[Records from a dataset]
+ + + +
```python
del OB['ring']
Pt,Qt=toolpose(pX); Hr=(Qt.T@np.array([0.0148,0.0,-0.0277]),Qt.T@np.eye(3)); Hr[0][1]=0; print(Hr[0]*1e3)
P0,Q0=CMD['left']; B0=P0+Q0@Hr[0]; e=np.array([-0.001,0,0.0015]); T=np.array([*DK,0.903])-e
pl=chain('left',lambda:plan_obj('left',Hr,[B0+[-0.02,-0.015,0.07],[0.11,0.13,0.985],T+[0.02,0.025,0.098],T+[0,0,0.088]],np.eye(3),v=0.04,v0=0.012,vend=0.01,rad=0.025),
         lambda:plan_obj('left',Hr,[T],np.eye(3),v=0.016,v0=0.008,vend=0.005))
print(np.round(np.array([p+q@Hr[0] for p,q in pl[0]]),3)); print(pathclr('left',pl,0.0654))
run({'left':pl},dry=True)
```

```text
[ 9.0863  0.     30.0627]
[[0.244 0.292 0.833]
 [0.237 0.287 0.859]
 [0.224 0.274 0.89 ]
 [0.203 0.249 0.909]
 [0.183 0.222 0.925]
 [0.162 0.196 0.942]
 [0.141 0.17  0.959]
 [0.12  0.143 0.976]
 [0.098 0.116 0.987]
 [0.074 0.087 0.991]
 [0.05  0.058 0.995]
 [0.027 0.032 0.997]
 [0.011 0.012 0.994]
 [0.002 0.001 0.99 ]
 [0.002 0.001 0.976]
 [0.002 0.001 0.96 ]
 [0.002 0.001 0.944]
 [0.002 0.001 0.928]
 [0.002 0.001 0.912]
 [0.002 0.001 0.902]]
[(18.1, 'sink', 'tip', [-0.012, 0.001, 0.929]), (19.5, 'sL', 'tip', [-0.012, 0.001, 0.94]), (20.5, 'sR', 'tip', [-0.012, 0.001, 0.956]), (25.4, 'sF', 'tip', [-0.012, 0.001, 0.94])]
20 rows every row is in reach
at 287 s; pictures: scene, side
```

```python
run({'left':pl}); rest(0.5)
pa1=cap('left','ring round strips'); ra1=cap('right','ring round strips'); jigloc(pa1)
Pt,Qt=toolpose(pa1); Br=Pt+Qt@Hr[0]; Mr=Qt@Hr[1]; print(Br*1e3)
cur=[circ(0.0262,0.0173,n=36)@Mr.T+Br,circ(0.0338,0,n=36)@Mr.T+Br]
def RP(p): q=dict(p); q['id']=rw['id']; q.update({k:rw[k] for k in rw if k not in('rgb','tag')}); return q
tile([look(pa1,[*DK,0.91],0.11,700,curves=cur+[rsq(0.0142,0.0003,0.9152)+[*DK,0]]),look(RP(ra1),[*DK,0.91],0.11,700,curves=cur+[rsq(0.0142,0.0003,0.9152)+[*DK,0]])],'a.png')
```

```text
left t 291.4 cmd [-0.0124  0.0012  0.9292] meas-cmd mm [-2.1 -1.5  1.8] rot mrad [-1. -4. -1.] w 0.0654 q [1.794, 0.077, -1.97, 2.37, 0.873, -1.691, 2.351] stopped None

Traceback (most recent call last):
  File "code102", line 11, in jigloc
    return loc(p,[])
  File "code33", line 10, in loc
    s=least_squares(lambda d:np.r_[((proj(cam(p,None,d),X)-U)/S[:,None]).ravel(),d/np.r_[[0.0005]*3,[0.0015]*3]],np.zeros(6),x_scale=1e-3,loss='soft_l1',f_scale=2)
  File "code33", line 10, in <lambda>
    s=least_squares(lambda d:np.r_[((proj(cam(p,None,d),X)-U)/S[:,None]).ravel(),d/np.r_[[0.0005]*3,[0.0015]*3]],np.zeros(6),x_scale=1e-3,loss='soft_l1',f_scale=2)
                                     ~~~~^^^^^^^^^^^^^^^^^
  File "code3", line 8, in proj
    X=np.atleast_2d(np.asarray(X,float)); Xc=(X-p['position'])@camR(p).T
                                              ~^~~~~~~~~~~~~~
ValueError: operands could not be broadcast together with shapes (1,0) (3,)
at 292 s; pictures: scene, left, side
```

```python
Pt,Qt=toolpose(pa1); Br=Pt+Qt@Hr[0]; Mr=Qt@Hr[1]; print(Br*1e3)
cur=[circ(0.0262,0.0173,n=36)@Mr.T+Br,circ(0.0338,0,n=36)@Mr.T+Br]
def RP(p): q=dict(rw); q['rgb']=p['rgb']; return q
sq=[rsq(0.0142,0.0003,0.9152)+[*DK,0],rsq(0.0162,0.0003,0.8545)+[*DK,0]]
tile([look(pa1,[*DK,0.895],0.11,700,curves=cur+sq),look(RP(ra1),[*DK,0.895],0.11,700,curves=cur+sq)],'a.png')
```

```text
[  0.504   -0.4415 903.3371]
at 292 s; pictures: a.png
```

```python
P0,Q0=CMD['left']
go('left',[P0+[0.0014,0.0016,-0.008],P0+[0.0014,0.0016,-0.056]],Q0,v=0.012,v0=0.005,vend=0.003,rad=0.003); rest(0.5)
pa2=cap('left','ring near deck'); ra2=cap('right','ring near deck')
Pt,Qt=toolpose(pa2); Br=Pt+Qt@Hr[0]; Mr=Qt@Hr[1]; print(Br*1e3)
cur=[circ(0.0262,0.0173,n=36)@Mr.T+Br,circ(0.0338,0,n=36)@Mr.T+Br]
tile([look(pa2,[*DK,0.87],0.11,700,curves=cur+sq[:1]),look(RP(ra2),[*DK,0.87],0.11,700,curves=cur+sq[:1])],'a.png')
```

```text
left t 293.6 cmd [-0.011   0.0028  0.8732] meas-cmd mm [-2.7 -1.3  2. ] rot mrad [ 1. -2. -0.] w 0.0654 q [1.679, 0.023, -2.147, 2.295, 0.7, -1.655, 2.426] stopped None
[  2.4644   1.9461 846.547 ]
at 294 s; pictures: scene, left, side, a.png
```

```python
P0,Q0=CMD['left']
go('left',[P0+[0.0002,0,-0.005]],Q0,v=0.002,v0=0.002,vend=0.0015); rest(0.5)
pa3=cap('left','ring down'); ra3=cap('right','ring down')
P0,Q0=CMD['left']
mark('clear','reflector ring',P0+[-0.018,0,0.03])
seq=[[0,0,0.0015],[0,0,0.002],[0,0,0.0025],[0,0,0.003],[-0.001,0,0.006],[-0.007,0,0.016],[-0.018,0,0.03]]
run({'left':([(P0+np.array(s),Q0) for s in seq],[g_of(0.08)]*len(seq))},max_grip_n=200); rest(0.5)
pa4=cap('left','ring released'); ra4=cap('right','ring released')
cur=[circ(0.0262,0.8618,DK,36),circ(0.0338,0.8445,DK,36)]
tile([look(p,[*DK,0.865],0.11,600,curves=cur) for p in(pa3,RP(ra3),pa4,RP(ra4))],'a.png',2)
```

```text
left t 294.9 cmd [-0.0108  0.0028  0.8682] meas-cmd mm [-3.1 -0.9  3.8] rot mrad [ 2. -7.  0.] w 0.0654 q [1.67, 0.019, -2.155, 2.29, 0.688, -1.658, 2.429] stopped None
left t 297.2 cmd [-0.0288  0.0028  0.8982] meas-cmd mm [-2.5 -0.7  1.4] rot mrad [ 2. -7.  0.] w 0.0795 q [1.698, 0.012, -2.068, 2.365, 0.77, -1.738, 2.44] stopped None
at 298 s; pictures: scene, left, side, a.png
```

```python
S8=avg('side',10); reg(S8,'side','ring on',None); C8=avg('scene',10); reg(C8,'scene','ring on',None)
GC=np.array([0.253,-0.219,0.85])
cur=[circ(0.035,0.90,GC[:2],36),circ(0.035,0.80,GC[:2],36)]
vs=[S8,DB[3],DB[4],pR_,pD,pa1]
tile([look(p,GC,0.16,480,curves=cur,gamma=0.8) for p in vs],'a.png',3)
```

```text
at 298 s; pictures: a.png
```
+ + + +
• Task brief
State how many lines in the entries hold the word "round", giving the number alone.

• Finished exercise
2